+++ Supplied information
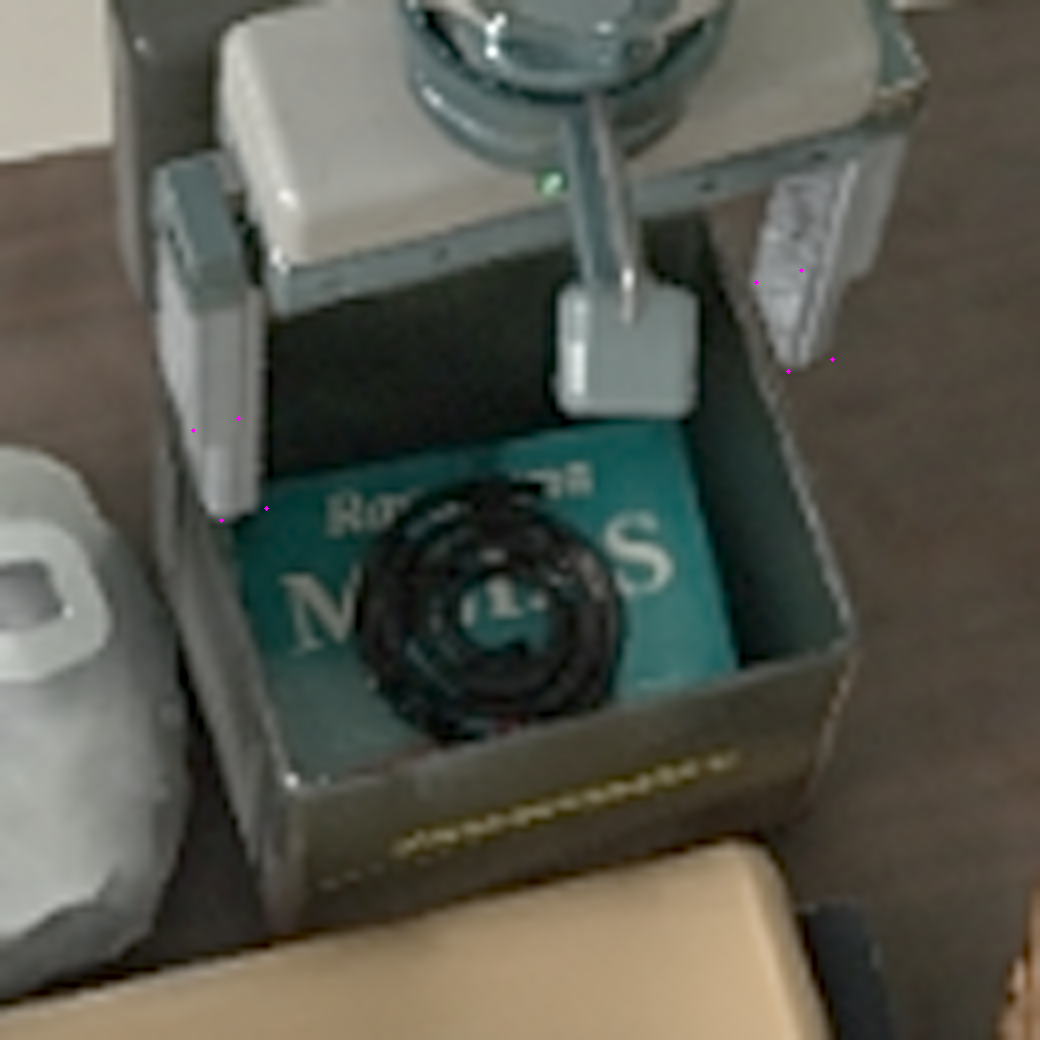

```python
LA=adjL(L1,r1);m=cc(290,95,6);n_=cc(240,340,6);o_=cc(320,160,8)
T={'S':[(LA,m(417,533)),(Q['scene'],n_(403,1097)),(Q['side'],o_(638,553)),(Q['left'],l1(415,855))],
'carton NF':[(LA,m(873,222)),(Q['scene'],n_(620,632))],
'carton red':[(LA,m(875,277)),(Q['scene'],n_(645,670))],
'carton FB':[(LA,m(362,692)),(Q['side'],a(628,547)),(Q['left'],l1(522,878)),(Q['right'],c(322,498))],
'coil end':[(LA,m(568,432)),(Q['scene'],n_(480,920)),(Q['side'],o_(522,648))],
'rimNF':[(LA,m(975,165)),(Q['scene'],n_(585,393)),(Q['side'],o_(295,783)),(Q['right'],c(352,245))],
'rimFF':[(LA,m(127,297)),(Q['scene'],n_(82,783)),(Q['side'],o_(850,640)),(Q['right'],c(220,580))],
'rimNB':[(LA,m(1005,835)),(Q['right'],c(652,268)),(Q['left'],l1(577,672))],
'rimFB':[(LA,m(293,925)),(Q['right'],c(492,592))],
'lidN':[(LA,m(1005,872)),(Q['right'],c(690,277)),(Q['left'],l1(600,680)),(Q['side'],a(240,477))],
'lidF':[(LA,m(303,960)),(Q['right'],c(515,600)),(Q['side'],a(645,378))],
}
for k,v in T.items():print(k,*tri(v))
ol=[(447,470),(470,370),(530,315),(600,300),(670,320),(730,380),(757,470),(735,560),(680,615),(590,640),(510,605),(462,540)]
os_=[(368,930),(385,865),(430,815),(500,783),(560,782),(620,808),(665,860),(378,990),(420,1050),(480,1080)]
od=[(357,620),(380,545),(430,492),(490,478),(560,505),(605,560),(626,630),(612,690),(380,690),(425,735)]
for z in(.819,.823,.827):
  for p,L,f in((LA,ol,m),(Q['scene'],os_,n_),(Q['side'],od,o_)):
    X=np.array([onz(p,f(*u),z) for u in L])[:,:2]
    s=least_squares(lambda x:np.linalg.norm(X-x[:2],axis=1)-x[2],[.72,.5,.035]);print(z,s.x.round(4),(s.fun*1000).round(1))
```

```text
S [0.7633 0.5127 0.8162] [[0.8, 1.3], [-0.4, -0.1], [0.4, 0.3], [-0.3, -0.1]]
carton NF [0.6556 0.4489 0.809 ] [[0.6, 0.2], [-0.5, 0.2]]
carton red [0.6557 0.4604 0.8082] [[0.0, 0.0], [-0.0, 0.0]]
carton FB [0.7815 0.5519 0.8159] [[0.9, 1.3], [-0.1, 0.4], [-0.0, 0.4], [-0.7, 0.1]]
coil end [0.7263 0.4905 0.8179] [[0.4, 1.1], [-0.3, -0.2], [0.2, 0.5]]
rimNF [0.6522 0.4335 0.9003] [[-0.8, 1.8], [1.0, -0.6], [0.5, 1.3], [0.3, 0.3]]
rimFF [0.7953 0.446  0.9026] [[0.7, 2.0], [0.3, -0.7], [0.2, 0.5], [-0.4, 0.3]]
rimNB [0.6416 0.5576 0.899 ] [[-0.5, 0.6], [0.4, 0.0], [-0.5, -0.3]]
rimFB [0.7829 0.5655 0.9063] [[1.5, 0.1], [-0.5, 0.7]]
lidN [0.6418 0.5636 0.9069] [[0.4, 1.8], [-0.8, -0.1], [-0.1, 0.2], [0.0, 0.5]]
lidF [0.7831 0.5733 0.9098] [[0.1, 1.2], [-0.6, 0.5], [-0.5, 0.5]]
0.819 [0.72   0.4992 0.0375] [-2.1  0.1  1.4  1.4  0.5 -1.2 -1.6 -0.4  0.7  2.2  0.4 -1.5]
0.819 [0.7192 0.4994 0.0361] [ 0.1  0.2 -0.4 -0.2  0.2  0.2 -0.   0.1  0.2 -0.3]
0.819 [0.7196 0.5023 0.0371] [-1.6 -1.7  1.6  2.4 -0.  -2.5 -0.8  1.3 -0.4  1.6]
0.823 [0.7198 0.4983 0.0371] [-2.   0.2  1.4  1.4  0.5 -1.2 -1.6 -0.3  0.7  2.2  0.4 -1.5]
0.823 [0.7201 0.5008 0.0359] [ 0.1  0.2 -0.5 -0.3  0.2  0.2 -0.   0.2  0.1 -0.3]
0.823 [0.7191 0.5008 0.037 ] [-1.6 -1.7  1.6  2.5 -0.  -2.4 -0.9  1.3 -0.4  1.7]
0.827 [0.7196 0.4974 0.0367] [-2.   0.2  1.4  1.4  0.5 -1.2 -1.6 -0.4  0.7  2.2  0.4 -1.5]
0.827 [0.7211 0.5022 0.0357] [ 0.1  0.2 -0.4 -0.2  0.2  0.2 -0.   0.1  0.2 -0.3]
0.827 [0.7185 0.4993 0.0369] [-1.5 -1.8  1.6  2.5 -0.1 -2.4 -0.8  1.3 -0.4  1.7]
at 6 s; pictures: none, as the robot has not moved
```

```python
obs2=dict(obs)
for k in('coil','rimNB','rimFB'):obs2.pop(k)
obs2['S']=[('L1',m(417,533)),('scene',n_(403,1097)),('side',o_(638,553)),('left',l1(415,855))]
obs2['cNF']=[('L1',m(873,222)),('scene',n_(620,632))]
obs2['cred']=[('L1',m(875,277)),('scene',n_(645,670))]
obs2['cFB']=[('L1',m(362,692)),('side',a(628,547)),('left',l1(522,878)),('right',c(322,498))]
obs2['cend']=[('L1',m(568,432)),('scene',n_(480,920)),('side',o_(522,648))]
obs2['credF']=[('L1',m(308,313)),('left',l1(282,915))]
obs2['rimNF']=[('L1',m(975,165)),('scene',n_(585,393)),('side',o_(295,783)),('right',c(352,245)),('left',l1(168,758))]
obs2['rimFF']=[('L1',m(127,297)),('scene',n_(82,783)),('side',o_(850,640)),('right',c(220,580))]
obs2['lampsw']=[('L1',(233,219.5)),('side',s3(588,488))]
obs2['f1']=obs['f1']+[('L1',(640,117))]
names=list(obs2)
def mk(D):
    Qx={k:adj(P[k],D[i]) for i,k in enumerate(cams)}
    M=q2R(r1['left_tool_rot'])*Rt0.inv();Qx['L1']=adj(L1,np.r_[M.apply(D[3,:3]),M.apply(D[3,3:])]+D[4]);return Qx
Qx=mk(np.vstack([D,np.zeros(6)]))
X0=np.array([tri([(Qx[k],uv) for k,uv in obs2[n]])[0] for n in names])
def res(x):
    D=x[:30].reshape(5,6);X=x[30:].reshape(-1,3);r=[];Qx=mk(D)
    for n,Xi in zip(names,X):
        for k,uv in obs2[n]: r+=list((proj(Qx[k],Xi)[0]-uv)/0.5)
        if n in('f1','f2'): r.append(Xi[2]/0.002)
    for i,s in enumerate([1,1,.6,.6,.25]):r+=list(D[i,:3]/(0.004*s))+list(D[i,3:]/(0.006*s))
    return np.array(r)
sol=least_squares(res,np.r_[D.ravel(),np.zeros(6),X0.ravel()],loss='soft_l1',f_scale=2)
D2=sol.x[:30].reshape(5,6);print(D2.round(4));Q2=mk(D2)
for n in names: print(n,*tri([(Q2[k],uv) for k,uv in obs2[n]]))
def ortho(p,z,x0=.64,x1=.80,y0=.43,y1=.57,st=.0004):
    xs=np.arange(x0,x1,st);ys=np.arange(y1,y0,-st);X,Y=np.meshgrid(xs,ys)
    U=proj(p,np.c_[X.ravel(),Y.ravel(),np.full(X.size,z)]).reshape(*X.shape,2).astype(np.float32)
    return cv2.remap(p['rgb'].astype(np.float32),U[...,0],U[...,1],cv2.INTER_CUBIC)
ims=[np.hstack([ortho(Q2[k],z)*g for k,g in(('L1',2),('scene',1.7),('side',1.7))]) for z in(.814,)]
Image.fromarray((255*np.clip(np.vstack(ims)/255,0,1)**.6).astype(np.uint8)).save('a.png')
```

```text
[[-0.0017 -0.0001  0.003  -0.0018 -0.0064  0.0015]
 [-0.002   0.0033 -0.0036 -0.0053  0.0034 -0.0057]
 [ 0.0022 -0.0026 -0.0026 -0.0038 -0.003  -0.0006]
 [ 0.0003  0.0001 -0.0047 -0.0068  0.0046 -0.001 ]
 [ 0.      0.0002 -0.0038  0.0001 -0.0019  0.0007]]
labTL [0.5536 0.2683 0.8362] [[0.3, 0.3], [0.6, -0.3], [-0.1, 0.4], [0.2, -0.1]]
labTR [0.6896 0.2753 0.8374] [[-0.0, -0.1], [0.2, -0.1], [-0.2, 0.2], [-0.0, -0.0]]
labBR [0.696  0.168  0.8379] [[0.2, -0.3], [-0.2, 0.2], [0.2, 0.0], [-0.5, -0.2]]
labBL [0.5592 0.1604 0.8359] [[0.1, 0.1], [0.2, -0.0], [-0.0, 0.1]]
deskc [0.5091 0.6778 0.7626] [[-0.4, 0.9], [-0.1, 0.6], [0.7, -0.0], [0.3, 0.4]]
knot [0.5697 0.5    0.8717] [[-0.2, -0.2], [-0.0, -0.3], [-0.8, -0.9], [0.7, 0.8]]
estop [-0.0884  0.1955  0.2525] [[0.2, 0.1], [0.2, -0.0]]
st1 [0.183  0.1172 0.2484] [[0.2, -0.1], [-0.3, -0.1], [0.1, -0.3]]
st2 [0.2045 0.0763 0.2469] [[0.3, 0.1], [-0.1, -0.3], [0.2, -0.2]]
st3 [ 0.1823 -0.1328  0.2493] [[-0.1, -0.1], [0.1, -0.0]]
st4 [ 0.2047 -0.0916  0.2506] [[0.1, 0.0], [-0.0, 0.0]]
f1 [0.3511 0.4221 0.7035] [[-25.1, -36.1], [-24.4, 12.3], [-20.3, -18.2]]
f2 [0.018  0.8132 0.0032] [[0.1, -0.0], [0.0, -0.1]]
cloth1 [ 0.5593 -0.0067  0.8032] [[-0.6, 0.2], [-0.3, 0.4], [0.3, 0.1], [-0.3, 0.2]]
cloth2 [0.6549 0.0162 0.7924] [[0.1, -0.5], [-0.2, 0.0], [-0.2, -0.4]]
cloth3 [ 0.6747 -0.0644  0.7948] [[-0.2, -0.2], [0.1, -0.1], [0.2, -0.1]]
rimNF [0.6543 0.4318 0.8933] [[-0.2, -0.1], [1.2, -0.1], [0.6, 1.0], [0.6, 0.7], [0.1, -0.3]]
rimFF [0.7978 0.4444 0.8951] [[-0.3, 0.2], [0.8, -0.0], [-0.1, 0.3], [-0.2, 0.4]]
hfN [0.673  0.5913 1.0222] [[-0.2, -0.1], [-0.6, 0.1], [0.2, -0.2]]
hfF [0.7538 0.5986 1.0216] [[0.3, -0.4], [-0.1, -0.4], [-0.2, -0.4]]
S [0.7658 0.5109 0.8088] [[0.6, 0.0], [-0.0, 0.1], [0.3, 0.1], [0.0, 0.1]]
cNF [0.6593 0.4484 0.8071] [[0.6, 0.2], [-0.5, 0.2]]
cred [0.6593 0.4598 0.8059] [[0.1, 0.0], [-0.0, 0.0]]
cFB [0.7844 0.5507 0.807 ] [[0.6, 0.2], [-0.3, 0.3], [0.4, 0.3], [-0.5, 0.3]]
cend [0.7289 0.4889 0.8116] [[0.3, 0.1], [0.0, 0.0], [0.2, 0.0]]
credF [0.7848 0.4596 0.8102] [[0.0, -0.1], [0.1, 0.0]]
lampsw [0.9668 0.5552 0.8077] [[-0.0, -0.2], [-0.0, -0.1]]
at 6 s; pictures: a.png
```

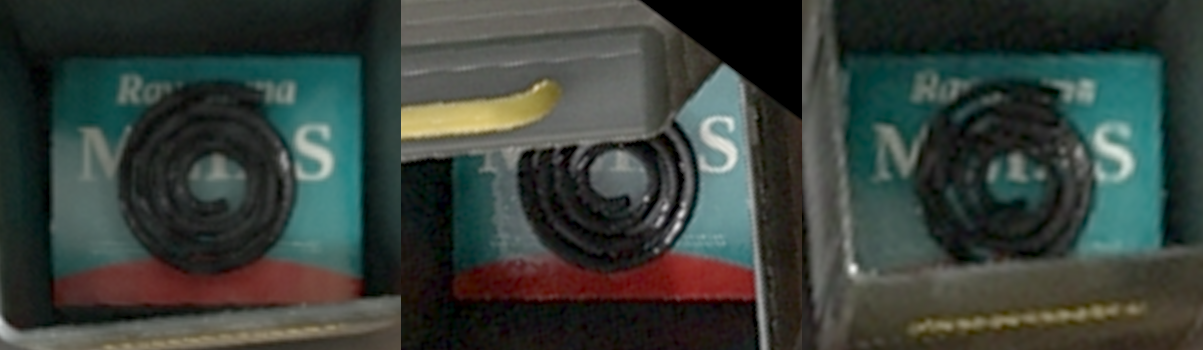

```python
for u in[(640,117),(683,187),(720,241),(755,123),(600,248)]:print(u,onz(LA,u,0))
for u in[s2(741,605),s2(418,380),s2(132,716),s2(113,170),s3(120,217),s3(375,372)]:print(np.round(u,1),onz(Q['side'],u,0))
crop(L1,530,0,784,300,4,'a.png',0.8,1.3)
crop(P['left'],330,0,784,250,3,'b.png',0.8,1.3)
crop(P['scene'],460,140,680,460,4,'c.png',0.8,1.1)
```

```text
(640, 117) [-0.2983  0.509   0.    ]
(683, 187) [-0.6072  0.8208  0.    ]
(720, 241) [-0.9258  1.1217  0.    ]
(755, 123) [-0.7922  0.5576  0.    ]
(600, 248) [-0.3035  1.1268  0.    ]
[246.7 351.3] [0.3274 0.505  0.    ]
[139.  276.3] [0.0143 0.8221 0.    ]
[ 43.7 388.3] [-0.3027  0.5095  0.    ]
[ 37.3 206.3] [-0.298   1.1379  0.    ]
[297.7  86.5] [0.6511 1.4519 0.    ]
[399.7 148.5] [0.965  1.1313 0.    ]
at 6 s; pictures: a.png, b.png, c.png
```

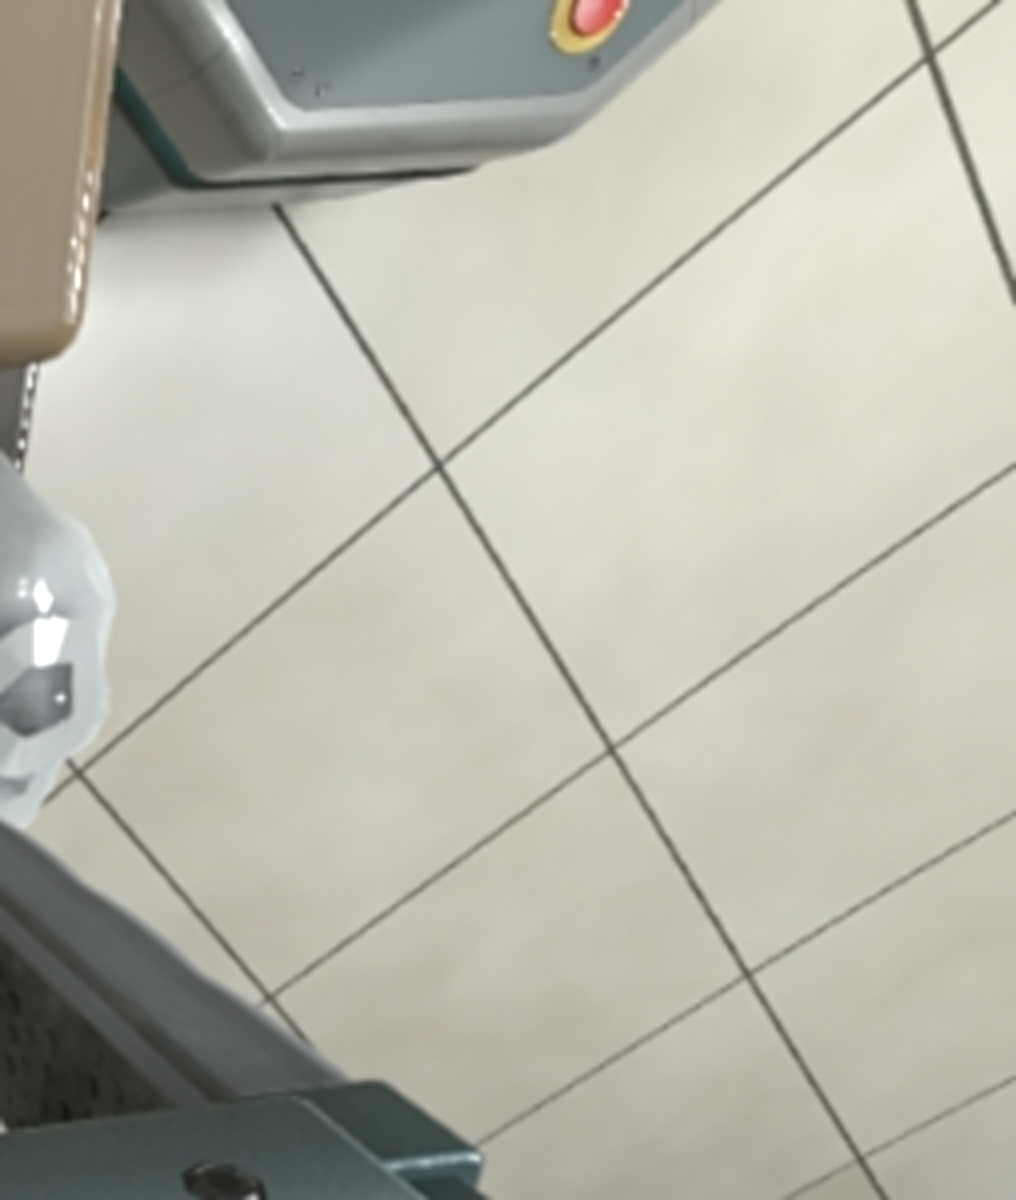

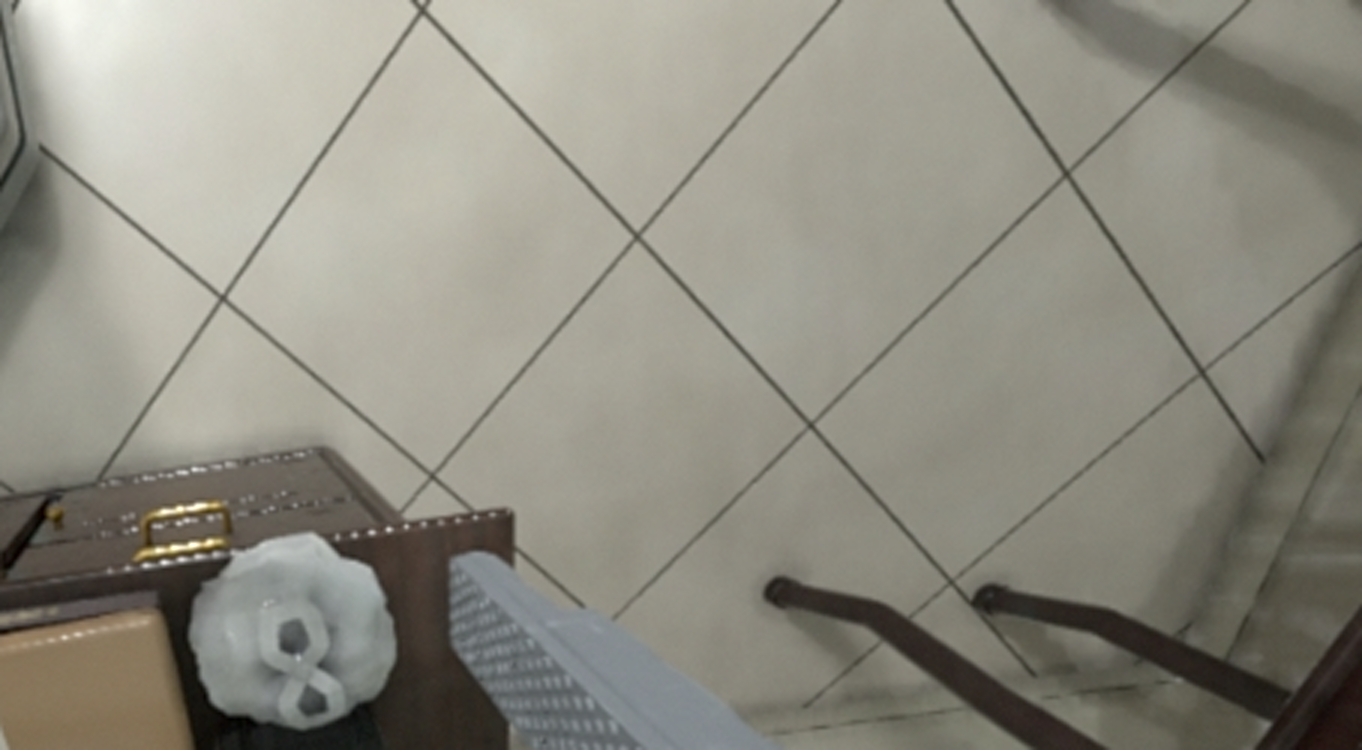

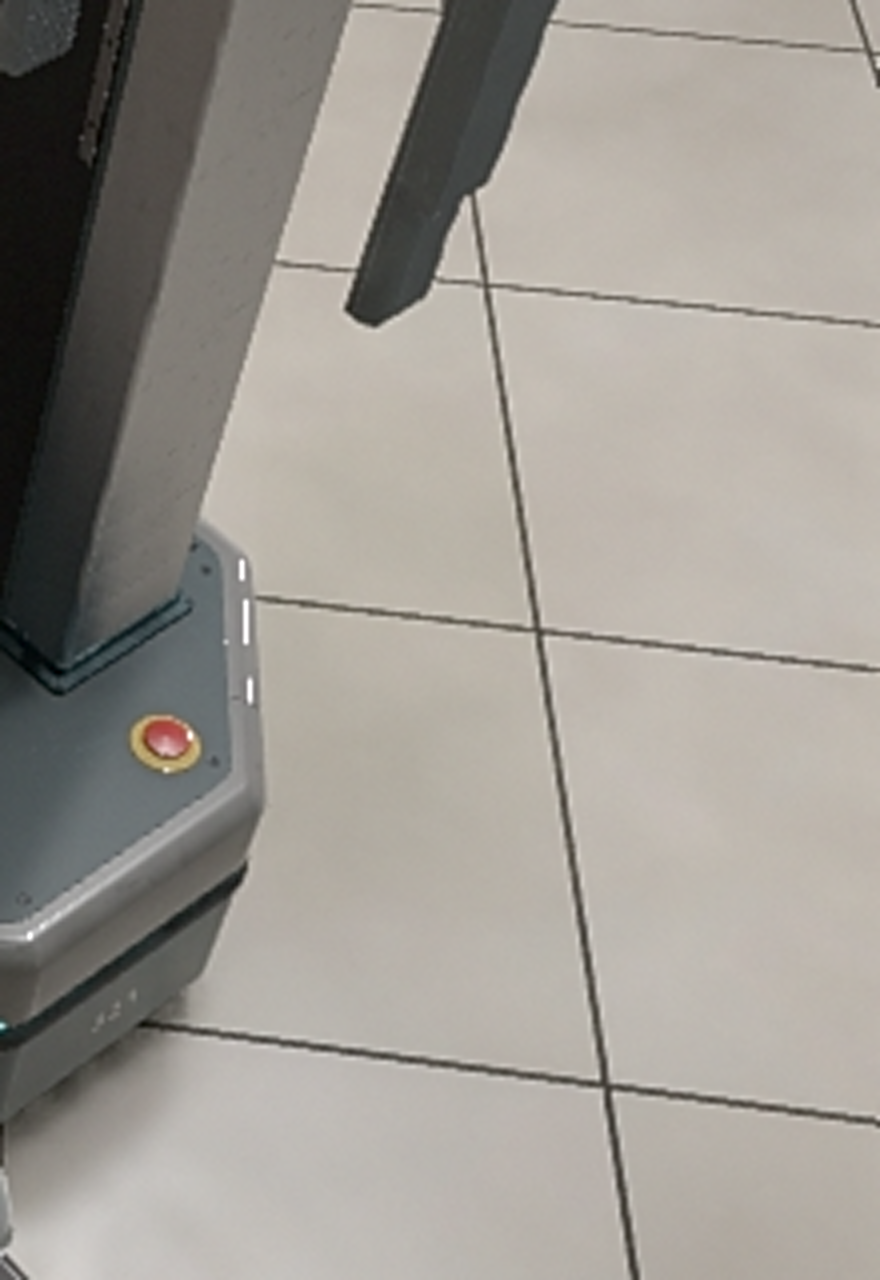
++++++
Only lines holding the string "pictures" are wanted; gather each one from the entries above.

at 6 s; pictures: none, as the robot has not moved
at 6 s; pictures: a.png
at 6 s; pictures: a.png, b.png, c.png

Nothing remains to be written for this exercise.